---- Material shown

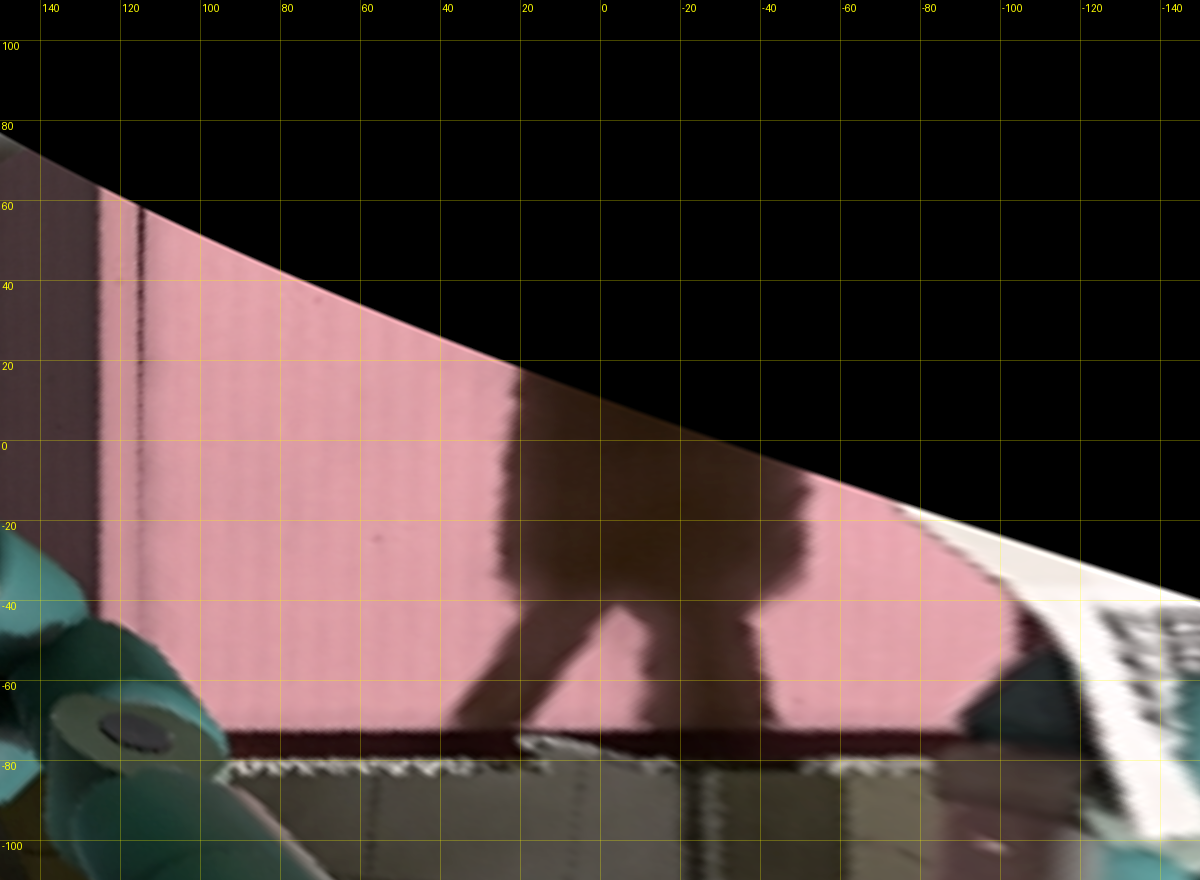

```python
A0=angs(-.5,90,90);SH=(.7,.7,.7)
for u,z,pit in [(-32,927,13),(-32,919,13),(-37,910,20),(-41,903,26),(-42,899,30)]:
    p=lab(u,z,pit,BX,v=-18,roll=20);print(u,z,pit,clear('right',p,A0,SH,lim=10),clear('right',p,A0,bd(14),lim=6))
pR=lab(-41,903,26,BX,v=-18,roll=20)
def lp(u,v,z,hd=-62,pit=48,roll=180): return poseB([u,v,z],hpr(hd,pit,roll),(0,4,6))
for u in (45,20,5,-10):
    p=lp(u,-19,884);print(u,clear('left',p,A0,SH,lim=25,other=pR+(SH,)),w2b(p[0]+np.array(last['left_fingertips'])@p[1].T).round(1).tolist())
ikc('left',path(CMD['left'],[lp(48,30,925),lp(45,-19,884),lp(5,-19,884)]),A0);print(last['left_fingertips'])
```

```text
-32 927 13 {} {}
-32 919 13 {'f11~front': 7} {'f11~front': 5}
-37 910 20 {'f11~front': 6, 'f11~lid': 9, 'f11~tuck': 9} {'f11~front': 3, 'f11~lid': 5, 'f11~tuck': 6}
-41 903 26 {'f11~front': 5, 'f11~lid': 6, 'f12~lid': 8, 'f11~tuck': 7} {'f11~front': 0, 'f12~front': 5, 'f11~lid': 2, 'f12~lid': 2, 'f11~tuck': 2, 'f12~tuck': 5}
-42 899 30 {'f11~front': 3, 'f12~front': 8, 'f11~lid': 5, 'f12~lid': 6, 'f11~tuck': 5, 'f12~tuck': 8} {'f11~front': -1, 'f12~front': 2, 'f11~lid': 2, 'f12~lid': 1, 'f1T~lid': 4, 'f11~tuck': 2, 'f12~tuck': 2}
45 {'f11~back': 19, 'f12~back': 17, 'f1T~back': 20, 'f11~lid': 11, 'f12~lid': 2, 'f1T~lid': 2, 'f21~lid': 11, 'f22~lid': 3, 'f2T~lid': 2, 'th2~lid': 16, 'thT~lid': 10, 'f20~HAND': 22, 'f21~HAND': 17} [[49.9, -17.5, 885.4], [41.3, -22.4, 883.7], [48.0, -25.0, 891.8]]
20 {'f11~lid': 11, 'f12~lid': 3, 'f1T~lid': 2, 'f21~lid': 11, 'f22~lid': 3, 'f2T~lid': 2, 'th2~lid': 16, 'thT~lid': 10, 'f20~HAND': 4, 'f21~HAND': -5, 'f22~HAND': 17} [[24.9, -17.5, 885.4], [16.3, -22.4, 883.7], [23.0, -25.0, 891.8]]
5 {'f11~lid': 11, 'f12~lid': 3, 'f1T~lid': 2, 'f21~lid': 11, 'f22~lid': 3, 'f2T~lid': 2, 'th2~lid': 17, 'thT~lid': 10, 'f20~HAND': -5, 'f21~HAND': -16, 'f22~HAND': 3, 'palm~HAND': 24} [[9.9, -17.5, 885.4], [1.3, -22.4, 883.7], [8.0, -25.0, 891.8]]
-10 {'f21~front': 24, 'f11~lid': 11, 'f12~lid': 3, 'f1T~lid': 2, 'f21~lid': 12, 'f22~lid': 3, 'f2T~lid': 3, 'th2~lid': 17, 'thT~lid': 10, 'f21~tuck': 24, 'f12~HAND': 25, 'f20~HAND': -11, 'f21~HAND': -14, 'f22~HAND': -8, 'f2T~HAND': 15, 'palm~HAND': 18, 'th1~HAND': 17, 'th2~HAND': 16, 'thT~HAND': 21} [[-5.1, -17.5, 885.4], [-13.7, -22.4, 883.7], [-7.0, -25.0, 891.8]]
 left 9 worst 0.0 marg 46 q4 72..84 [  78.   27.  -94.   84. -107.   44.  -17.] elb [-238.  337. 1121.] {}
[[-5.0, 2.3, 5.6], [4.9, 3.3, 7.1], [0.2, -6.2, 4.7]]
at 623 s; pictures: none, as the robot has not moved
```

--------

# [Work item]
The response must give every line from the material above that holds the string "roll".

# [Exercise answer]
    p=lab(u,z,pit,BX,v=-18,roll=20);print(u,z,pit,clear('right',p,A0,SH,lim=10),clear('right',p,A0,bd(14),lim=6))
pR=lab(-41,903,26,BX,v=-18,roll=20)
def lp(u,v,z,hd=-62,pit=48,roll=180): return poseB([u,v,z],hpr(hd,pit,roll),(0,4,6))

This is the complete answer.